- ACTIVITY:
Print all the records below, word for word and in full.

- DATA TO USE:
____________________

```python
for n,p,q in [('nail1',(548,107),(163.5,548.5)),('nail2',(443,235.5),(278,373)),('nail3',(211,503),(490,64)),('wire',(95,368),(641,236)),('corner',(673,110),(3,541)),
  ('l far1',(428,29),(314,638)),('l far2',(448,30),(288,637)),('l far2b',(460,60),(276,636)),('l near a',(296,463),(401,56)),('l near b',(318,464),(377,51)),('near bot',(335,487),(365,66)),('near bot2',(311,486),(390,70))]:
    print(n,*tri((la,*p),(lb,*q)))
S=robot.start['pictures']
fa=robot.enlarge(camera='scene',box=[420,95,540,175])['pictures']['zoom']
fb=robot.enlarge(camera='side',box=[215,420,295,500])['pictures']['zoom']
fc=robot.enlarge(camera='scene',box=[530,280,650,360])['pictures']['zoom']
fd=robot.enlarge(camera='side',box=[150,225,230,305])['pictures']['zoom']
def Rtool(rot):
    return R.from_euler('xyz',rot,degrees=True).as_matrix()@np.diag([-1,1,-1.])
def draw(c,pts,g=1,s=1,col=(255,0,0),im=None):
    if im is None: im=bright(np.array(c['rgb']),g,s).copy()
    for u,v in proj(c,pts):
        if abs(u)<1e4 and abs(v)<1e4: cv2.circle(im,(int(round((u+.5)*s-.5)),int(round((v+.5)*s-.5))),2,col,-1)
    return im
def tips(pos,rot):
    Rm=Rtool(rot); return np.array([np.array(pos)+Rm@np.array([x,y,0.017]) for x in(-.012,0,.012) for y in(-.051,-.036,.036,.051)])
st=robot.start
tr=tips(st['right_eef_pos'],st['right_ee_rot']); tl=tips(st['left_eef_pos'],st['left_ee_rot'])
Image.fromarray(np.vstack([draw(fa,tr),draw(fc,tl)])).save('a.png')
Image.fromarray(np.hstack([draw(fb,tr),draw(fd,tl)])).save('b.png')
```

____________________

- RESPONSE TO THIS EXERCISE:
```python
for n,p,q in [('nail1',(548,107),(163.5,548.5)),('nail2',(443,235.5),(278,373)),('nail3',(211,503),(490,64)),('wire',(95,368),(641,236)),('corner',(673,110),(3,541)),
  ('l far1',(428,29),(314,638)),('l far2',(448,30),(288,637)),('l far2b',(460,60),(276,636)),('l near a',(296,463),(401,56)),('l near b',(318,464),(377,51)),('near bot',(335,487),(365,66)),('near bot2',(311,486),(390,70))]:
    print(n,*tri((la,*p),(lb,*q)))
S=robot.start['pictures']
fa=robot.enlarge(camera='scene',box=[420,95,540,175])['pictures']['zoom']
fb=robot.enlarge(camera='side',box=[215,420,295,500])['pictures']['zoom']
fc=robot.enlarge(camera='scene',box=[530,280,650,360])['pictures']['zoom']
fd=robot.enlarge(camera='side',box=[150,225,230,305])['pictures']['zoom']
def Rtool(rot):
    return R.from_euler('xyz',rot,degrees=True).as_matrix()@np.diag([-1,1,-1.])
def draw(c,pts,g=1,s=1,col=(255,0,0),im=None):
    if im is None: im=bright(np.array(c['rgb']),g,s).copy()
    for u,v in proj(c,pts):
        if abs(u)<1e4 and abs(v)<1e4: cv2.circle(im,(int(round((u+.5)*s-.5)),int(round((v+.5)*s-.5))),2,col,-1)
    return im
def tips(pos,rot):
    Rm=Rtool(rot); return np.array([np.array(pos)+Rm@np.array([x,y,0.017]) for x in(-.012,0,.012) for y in(-.051,-.036,.036,.051)])
st=robot.start
tr=tips(st['right_eef_pos'],st['right_ee_rot']); tl=tips(st['left_eef_pos'],st['left_ee_rot'])
Image.fromarray(np.vstack([draw(fa,tr),draw(fc,tl)])).save('a.png')
Image.fromarray(np.hstack([draw(fb,tr),draw(fd,tl)])).save('b.png')
```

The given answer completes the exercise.